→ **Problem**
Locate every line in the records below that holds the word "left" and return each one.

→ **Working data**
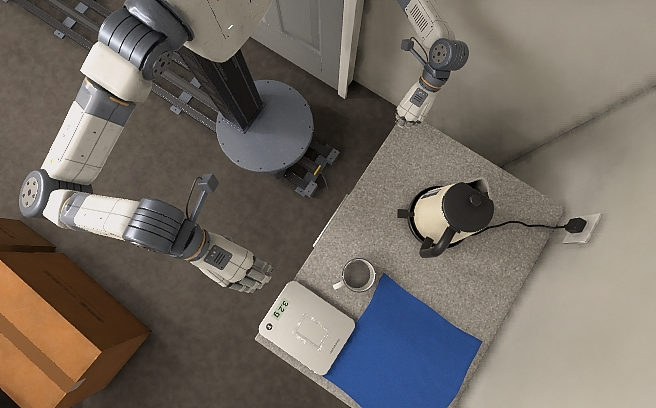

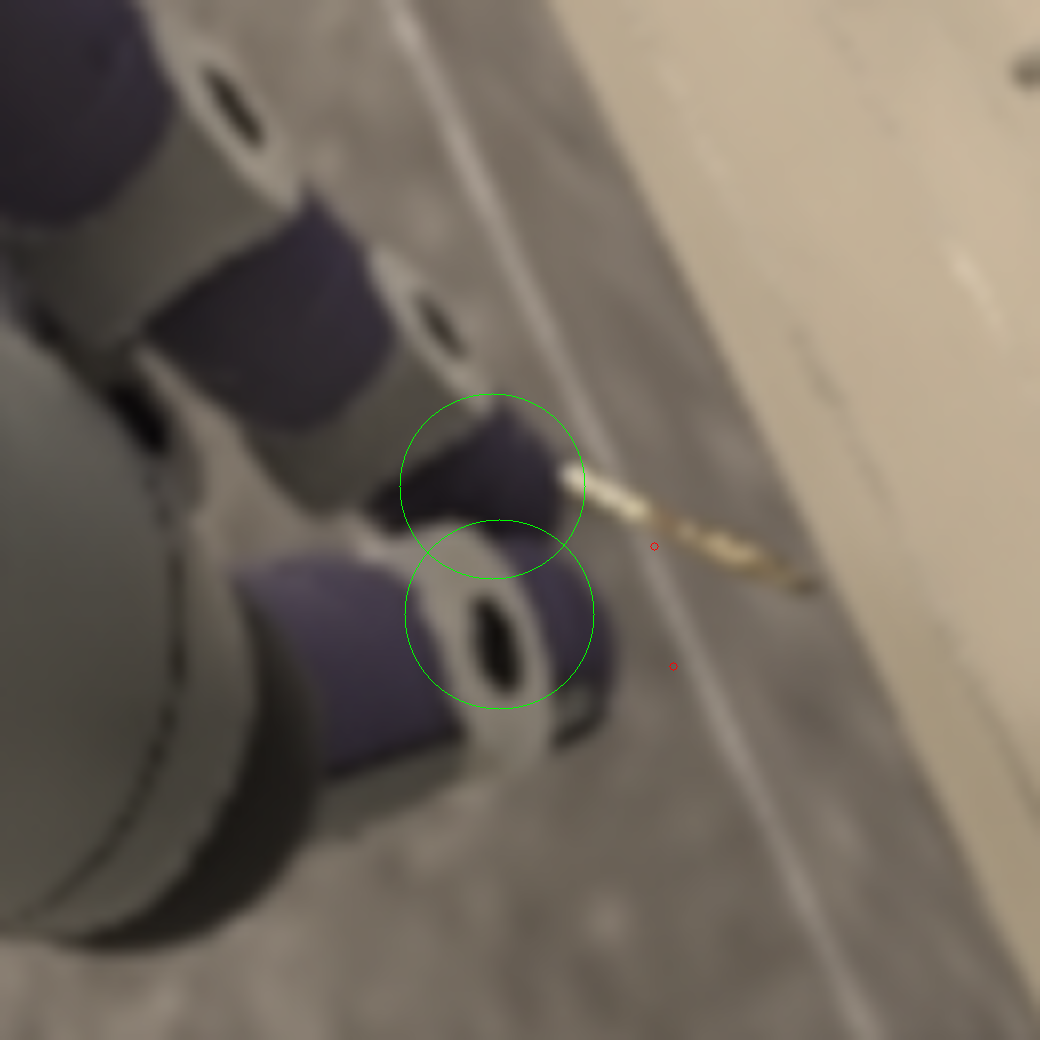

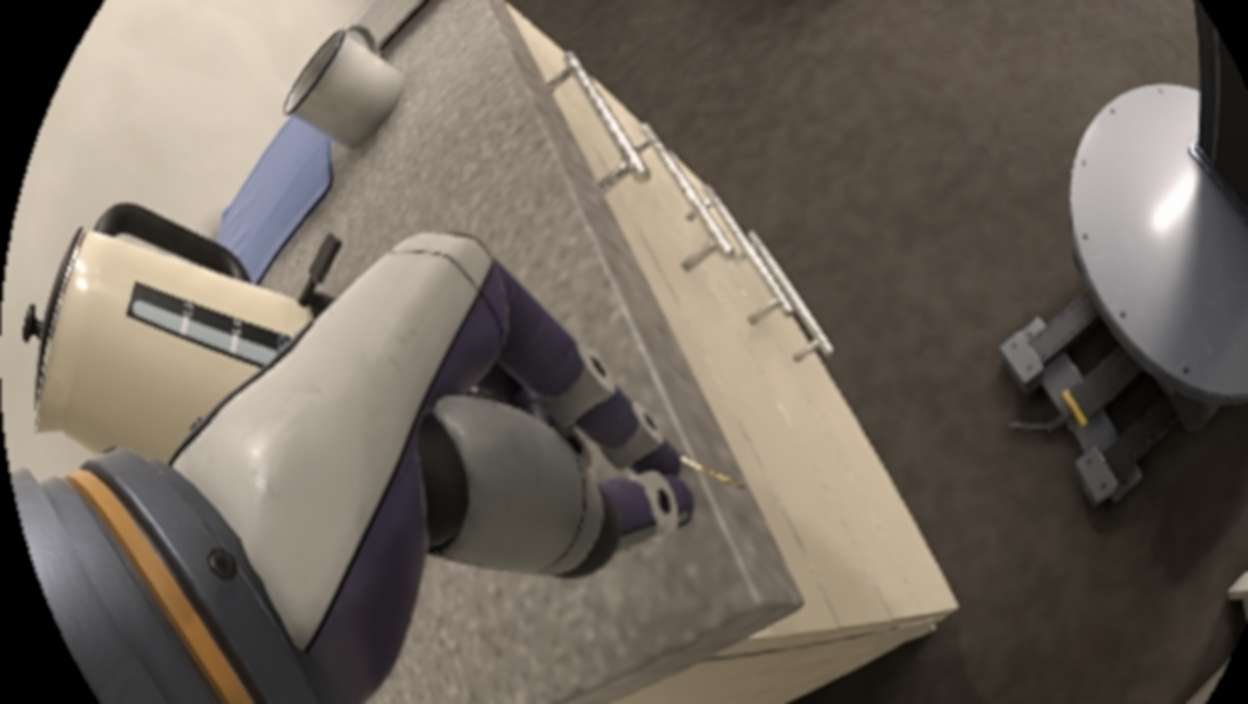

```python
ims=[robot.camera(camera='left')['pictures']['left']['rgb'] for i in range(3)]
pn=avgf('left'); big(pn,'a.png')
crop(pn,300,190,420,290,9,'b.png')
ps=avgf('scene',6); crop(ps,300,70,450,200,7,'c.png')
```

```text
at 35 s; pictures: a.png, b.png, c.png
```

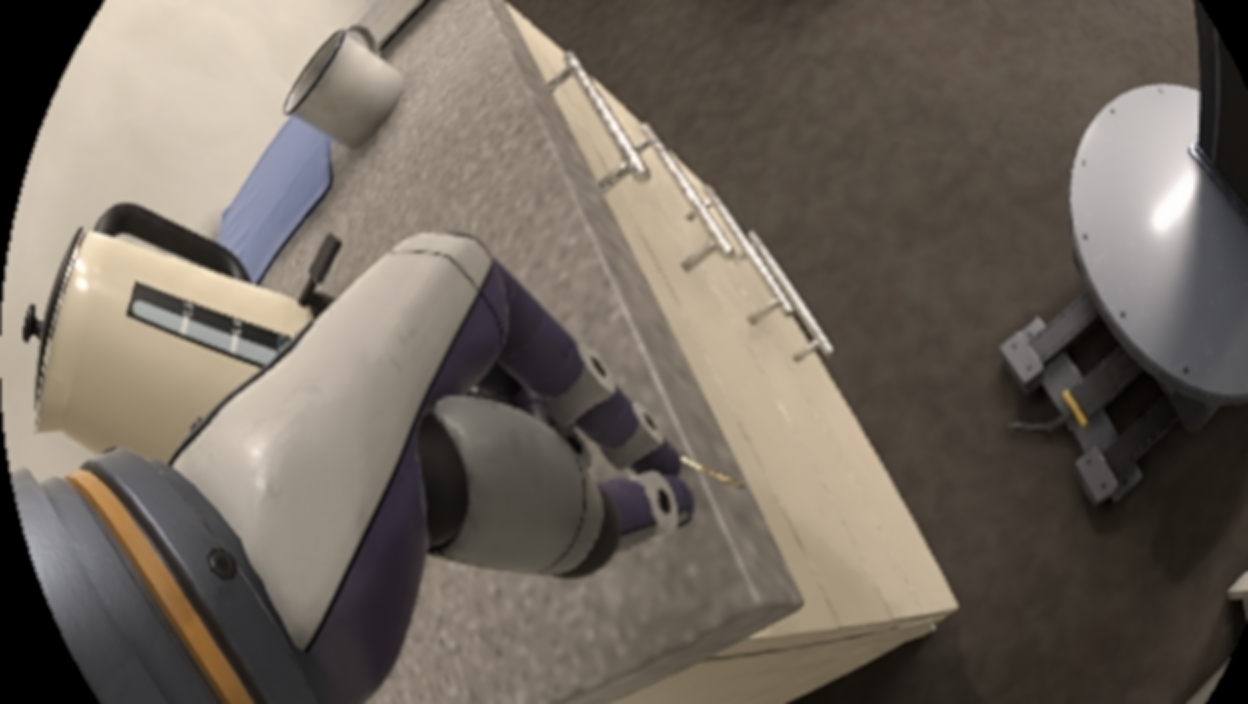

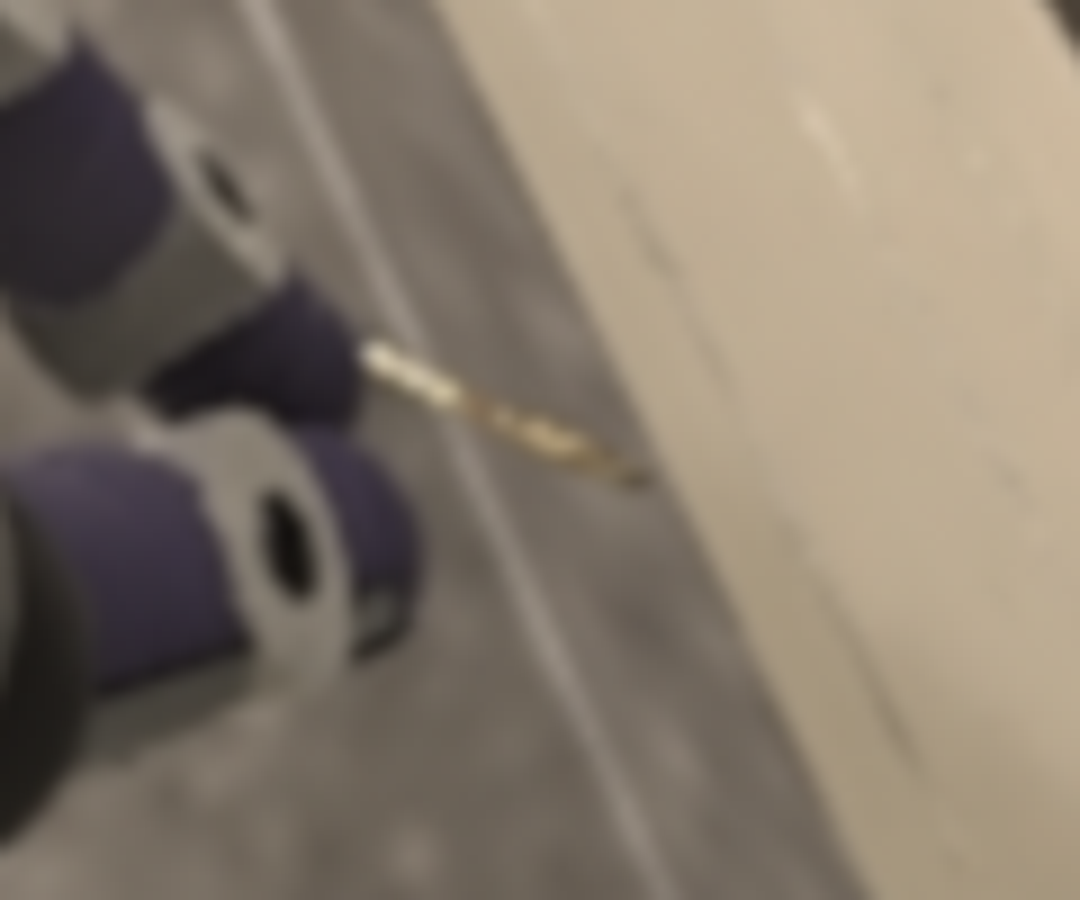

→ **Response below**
ims=[robot.camera(camera='left')['pictures']['left']['rgb'] for i in range(3)]
pn=avgf('left'); big(pn,'a.png')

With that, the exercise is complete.